Safety regulators want to fine Boeing $3.9 million, saying that the company installed wing parts on 133 planes even though it knew the parts were faulty.
Boeing said Friday that all the affected planes in use have been inspected and fixed. A spokesman said the company is not aware of any incidents involving the parts.
The Federal Aviation Administration said Boeing failed to oversee its suppliers. At issue are parts for Boeing 737s known as slat tracks, which sit at the front edge of a plane's wings and guide the movement of panels called slats. The slats help give planes more lift during takeoffs and landings.

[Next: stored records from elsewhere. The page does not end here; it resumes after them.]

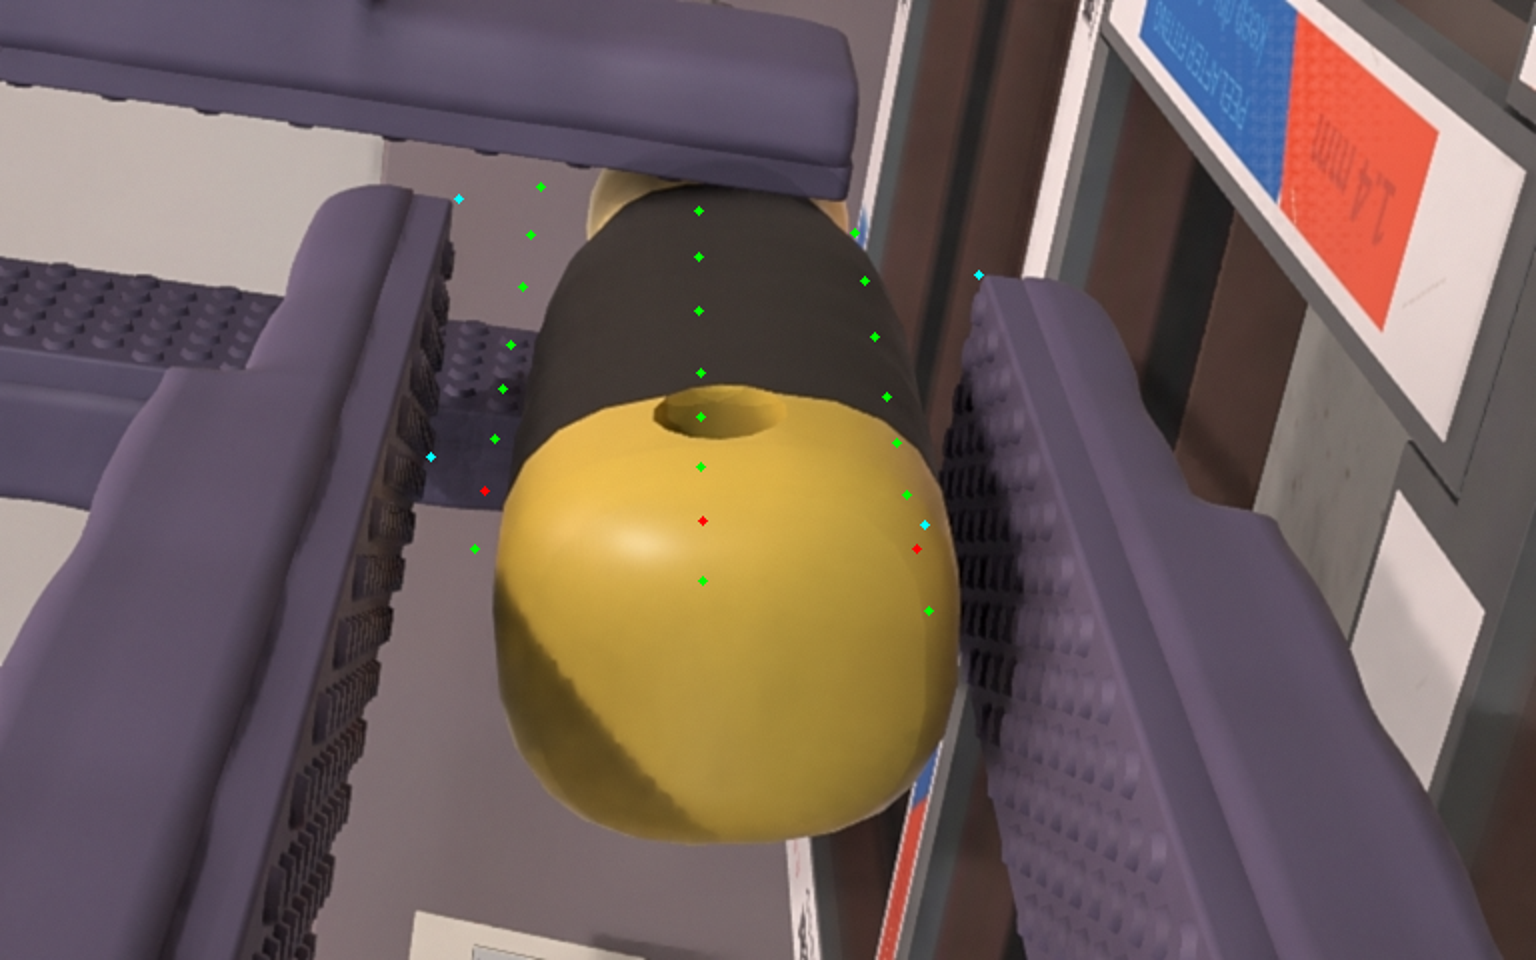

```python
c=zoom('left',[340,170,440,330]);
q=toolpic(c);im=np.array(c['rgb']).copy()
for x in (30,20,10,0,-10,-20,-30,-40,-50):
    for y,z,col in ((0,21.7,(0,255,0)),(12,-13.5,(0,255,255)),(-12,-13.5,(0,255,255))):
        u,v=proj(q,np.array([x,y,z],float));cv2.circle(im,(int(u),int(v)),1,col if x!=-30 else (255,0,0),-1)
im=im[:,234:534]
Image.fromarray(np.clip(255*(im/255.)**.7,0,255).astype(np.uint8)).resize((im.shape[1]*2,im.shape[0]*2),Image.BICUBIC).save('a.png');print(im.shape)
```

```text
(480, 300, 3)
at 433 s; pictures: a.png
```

The FAA said the tracks were made brittle during a process in which they received a coating of cadmium and titanium, and that suppliers notified Boeing of the problem. Boeing still submitted the planes for FAA flight approval even after deciding that the slat tracks “could not be used due to a failed strength test,” according to an FAA statement.
In June, Boeing and the FAA both instructed airlines to inspect the slat tracks on some 737s. Friday's proposed fine deals only with a version called the NG. The same flaw may affect some 737 Max jets, but those are grounded after two fatal crashes in which a separate flight-control system played a role. Boeing said slat tracks on those will be fixed before the Max is allowed to fly again.
Chicago-based Boeing has 30 days to respond to the FAA.